NEW YORK, May 18. /TASS/. US special presidential envoy has warned Tehran of his country’s principled position that The United States cannot allow Iran to continue enriching uranium as this may lead to weaponization.
"We have one very, very clear red line, and that is enrichment," he told ABC News. "We cannot allow even 1% of an enrichment capability. <…> But everything begins for our — from our standpoint with a deal that does not include enrichment. We cannot have that. Because enrichment enables weaponization."
According to Witkoff, the United States wants "to get to a solution here." "And we think that we will be able to," he added.
The United States and Iran have held four rounds of Oman-brokered talks on settling differences around Tehran’s nuclear program. The first round was held in Muscat on April 12, the second one - in Rome on April 19, and the third and fourth rounds took place in the Omani capital city on April 26 and May 11. The Iranian delegation to the consultations is held by Foreign Minister Abbas Araghchi, while Witkoff heads the US delegation.
The Iranian foreign ministry said earlier that in case anti-Iranian sanctions are lifted, Tehran would be ready to negotiate with the US potential limits on the volume and level of uranium enrichment but will never abandon its nuclear program, insisting that the right to develop peaceful nuclear technologies is guaranteed to all signatories to the Nuclear Nonproliferation Treaty and Tehran was among the first to sign it.
Iran nuclear deal background
The five permanent members of the United Nations Security Council and Germany signed the Joint Comprehensive Plan of Action (JCPOA), known as the Iran nuclear deal, with Iran in 2015, putting an end to a long-running standoff about Iran’s alleged development of nuclear weapons. However, during his first presidential term, US President Donald Trump withdrew from the deal in 2018 and re-imposed all the anti-Iranian sanctions after they began to be lifted under the deal.

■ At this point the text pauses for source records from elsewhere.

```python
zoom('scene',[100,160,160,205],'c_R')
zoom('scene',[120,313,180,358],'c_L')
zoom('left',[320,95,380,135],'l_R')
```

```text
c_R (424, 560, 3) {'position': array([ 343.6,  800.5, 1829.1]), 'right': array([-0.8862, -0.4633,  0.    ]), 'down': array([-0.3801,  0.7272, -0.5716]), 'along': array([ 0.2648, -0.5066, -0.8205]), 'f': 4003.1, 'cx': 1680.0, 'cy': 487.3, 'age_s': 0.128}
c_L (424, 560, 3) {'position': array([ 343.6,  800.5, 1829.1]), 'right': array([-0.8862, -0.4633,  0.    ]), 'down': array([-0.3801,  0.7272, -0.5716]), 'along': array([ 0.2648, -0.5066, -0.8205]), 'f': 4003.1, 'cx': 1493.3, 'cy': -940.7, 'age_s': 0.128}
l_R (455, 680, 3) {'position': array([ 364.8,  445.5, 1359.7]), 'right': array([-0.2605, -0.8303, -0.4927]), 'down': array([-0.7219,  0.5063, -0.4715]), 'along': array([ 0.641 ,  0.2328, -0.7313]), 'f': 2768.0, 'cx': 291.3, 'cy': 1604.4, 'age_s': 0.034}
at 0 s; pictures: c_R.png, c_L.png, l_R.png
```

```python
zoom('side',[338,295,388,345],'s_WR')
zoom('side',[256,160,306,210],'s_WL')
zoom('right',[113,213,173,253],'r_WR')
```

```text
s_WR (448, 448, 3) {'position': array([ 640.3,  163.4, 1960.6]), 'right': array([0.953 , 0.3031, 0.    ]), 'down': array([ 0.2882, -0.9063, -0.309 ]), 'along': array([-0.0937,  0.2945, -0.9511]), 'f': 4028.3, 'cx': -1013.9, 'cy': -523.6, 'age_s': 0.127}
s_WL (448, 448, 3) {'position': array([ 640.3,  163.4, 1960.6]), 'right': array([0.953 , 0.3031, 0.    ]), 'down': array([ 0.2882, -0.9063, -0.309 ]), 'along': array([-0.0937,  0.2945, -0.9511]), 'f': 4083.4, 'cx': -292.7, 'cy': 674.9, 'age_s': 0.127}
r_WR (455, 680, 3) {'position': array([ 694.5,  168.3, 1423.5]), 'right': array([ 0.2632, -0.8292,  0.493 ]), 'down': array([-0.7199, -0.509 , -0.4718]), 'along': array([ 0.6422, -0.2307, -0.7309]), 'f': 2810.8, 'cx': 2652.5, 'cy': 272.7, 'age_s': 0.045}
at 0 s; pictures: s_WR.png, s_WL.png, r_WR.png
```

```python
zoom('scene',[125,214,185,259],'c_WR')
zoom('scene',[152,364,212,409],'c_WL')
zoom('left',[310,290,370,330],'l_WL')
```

In response, Iran announced in 2020 that it would reduce its commitments under the JCPOA and limit access for International Atomic Energy Agency (IAEA) inspectors. Negotiations to restore the nuclear deal took place in Vienna from 2021 to 2022 but yielded no results. Joe Biden, who was US President between Trump’s two terms, repeatedly declared his country’s readiness to get back to the deal, but once in the White House again in 2025, Trump signed an executive order to resume a policy of maximum pressure on Iran and warned about the potential use of military force should Tehran reject a new deal with Washington.